Needless LLM-blabber.
The "airspeed velocity of an unladen swallow" has become a meme and a cultural reference point, often used humorously or ironically to refer to situations where someone is trying to make an absurd or non-sensical argument or ask an absurd question.
Somewhat correct but not necessary in this context.
The correct answer to the question would have been Do you mean an African or European swallow? followed by a short reference to the movie.
Of course this demo is not about the accuracy of the model - 'an old Llama' as mentioned elsewhere in this thread - but it does show that speed isn't everything. For generating LLM-slop this hardware implementation probably offers an unbeatable price/performance ratio but it remains to be seen if it can be combined with larger and less hallucination-prone models.
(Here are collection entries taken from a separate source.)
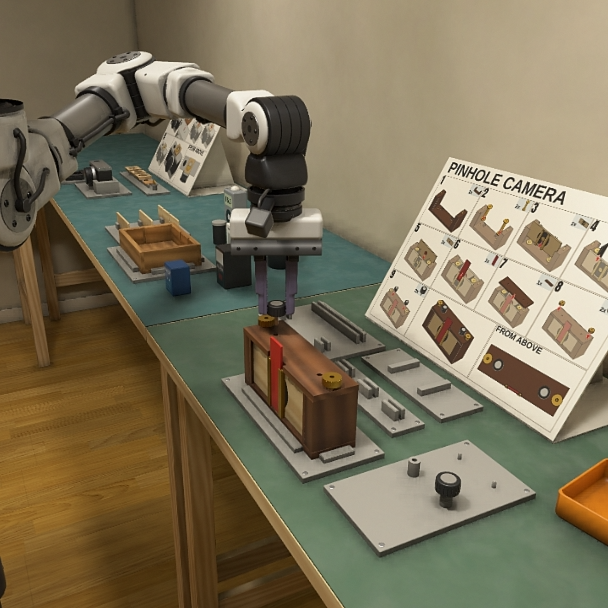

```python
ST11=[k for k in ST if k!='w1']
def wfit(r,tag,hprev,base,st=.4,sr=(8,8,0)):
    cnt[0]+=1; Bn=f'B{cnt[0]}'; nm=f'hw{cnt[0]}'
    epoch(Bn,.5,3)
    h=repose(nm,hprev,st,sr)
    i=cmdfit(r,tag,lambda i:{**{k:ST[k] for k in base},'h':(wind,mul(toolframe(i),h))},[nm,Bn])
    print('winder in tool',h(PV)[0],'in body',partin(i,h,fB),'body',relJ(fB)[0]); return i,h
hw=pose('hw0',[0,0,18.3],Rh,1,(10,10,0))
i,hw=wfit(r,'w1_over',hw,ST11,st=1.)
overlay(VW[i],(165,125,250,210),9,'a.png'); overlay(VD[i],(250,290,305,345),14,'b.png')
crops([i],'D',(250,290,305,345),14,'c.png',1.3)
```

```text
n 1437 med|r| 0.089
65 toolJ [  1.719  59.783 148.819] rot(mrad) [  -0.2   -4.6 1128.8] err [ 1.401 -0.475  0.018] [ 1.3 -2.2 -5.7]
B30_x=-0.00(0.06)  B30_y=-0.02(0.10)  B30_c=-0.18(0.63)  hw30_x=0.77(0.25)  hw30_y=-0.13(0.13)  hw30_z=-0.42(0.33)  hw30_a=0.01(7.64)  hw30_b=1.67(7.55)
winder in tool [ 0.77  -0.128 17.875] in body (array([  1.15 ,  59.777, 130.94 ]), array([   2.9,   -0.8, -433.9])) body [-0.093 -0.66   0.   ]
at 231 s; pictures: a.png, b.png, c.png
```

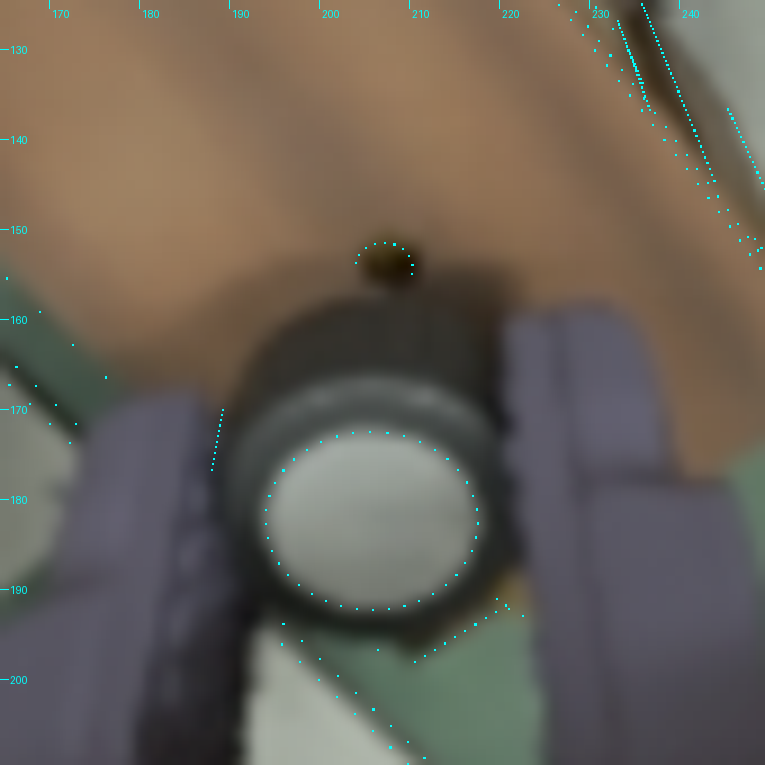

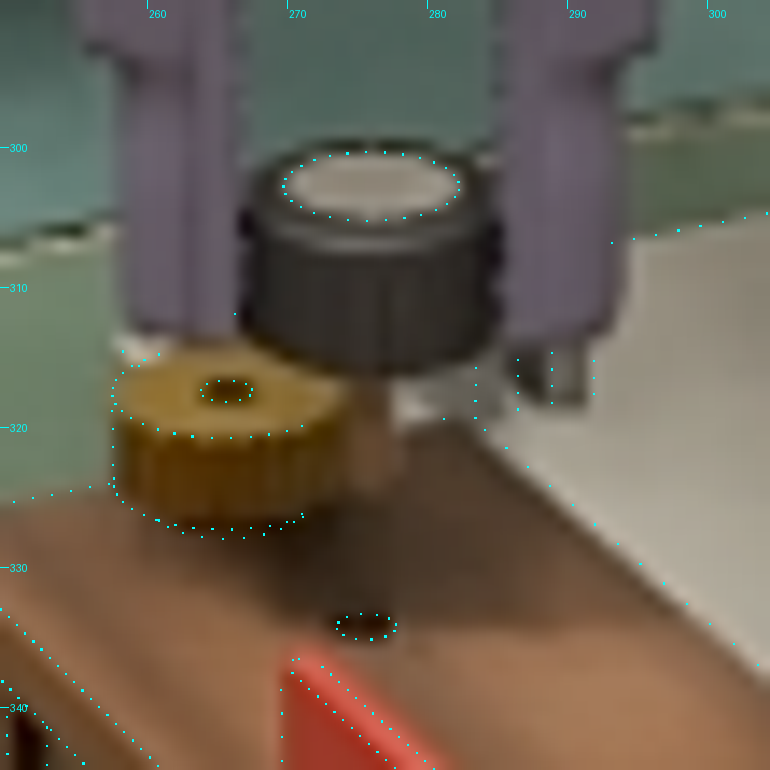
An LLM's effective lifespan is a few months (ie the amount of time it is considered top-tier), it wouldn't make sense for a user to purchase something that would be superseded in a couple of months.
An LLM hosting service however, where it would operate 24/7, would be able to make up for the investment.
I know it's not a resonating model, but I keep pushing it and eventually it gave me this as part of it's output
888 + 88 + 88 + 8 + 8 = 1060, too high... 8888 + 8 = 10000, too high... 888 + 8 + 8 +ąøąø£ąø°ąø 8 = 1000,ąøąø£ąø°ąø
I googled the strange symbol, it seems to mean Set in thai?